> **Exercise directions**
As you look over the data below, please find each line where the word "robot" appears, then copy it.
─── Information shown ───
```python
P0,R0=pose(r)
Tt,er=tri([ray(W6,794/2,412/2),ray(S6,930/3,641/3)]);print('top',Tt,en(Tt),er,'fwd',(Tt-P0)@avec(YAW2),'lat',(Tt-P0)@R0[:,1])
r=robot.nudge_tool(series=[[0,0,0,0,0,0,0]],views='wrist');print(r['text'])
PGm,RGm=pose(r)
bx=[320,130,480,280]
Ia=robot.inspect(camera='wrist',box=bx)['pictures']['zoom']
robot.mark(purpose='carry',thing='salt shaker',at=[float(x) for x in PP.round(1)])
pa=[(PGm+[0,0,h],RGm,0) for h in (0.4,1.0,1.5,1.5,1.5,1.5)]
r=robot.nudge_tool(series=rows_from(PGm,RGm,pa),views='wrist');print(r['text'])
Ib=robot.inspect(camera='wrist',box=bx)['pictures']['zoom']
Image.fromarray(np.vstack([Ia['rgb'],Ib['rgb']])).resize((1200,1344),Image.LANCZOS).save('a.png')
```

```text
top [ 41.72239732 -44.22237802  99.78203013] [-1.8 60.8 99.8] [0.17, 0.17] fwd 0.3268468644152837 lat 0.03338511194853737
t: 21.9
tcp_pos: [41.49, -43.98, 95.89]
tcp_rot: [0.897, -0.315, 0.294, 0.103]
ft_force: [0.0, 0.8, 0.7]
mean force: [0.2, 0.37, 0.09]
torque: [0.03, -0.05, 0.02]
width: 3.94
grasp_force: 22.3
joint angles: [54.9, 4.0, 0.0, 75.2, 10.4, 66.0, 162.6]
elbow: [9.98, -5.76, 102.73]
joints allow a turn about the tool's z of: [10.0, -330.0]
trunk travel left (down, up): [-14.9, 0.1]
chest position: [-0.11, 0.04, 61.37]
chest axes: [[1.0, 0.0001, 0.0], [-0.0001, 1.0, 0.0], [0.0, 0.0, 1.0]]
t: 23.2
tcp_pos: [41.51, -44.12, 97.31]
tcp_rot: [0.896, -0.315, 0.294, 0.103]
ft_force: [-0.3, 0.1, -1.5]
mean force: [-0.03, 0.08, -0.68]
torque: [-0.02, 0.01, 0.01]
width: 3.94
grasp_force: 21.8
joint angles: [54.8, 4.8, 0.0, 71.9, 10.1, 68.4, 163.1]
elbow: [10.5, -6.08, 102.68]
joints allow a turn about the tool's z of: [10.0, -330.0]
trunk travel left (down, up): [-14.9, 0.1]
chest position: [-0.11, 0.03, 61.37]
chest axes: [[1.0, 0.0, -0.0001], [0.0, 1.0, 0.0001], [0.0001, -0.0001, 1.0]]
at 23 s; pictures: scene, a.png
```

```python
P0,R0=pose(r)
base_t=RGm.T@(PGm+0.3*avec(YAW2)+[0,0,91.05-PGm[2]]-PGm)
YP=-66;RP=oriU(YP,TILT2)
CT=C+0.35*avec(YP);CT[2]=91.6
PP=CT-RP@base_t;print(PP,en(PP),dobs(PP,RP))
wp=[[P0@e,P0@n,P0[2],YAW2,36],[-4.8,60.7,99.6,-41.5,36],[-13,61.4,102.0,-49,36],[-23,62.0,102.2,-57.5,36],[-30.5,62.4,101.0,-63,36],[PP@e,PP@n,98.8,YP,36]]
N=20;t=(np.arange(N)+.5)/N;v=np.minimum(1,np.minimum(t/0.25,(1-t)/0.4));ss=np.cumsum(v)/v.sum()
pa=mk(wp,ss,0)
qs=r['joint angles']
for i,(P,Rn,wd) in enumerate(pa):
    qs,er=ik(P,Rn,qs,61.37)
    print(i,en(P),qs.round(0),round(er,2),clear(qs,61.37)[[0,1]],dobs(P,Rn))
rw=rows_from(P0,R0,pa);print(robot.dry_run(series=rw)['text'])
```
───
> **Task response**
r=robot.nudge_tool(series=[[0,0,0,0,0,0,0]],views='wrist');print(r['text'])
Ia=robot.inspect(camera='wrist',box=bx)['pictures']['zoom']
robot.mark(purpose='carry',thing='salt shaker',at=[float(x) for x in PP.round(1)])
r=robot.nudge_tool(series=rows_from(PGm,RGm,pa),views='wrist');print(r['text'])
Ib=robot.inspect(camera='wrist',box=bx)['pictures']['zoom']
rw=rows_from(P0,R0,pa);print(robot.dry_run(series=rw)['text'])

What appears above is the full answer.